Filling for Tamales: Mix all ingredients well and set aside to stuff tamales.
The filling can be made 2 to 3 days ahead and kept in the refrigerator.
Tamale Dough: Soak one package of cornhusks over night. They must be soft
to work with the next day.
Beat shortening in mixer until light and fluffy. Alternately add the masa
with the salt and chicken stock. Slowly add the melted butter. Continue to beat
for at least five minutes until it is the consistency of play dough. The dough
should not stick to your hands.
To assemble the tamales, drain the water from the cornhusk. One at a time,
flatten each husk with the narrow end facing you. Make a dough ball about the
size of a ping-pong ball and spread it onto the top 2/3 of the cornhusk.
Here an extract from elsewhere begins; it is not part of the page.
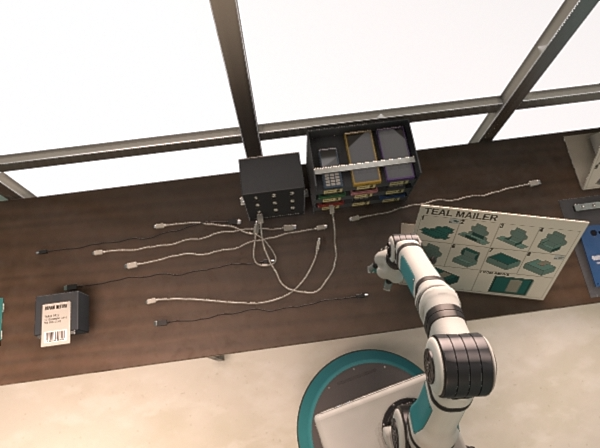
Do
not spread the dough all the way to the edge of the husk. Spread about 1 1/2
tablespoons of meat mixture down the middle of the masa. Roll up the cornhusk
starting at the narrow end of the tamale. Bring the narrow end of the tamale
forward and then fold in each side alternately. Tie off with twine or a strip
of cornhusk.
Place the wrapped tamales in a steamer standing with the open side up and
steam covered for about 45 minutes to one hour. The masa will be firm. Make
sure the steamer does not run out of water. Check it often. Remove and serve
with Chipotle Cream Sauce.
Chipotle Cream Sauce: Combine all ingredients and simmer until melted.
Serve with hot tamales.
Yield: 6 servings
To freeze the tamales for later use, refrigerate uncovered until cool and then
freeze in heavy foil.
They can be frozen for up to three months.